Раз вычеркнули и сняли с довольствия, Петр Арсеньевич и впрямь исчез. И скорее всего, безвозвратно. Мог попасть и в секретные узники. Но вряд ли. Не той степени была личность. Сам истребить себя Петр Арсеньевич не имел возможности. Если бы и имел, то зачем понадобилось бы ему сгинуть? Причин Шеврикука не находил. Стало быть, с ним сотворили. Кто? Можно было строить догадки. Сотворили свои или чужие. Правда, кого считать своими и кого чужими… Но почему? Или зачем? Решение судьбы Петра Арсеньевича было явно внезапным. Возможно, неожиданным и для исполнителей. Не из-за его же, Шеврикуки, бумажных листочков с рисунками и оттисками! Но тогда бы дотянулись до самого Шеврикуки. Или до Гликерии. Нет, рисунки вряд ли принимались во внимание.
Но было отчего обеспокоиться Шеврикуке.
И выходило, что он жалел Петра Арсеньевича.
Шеврикука вспоминал: с кем был в приятельстве Петр Арсеньевич или хотя бы с кем поддерживал отношения? Сведения об этом были у него туманные. Петр Арсеньевич говорил о своем одиночестве и об отсутствии собеседников. Но не всегда же он был одинок. Кто-то наверняка знал и про обстоятельства его останкинской жизни. Это предстояло выяснить.
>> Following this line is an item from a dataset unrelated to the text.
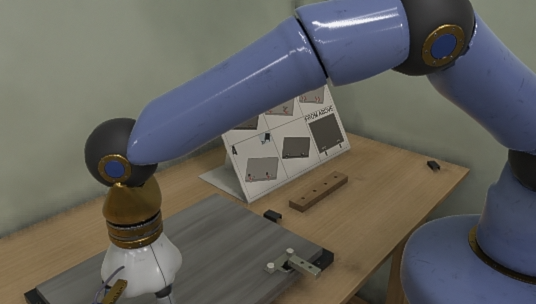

Нетерпение гнало Шеврикуку к пятиэтажному дому Петра Арсеньевича. И все же Шеврикука посчитал, что визит следует отложить до полуночи. Да, новый домовой, как выяснилось из оправданий стеснительного Тродескантова, туда еще не перебрался, хозяйство не принял, но мало ли что? Вряд ли дом оставили без присмотра. И возможно, присмотр этот поручили цепкому глазу. Не исключено, что и не одному. Ну ладно, пообещал Шеврикука, как-нибудь сообразим…
Но назначением полуночи Шеврикука скорее стремился утихомирить себя и действовать хладнокровнее. Что день, что ночь — условия визита оставались одинаковыми. И наверное, Шеврикуке предстояло превратиться в летучее насекомое — в комара или в дрозофилу. Либо стать пробивным тараканом, какому доступны все ходы коммунального строения. Не скажу, что это было приятно Шеврикуке, но, пожалуй, мелкое существо могло проворнее отыскать тайники Петра Арсеньевича. А они, полагал Шеврикука, были. Если их, конечно, уже не опустошили. Или не спалили в минуты пожара.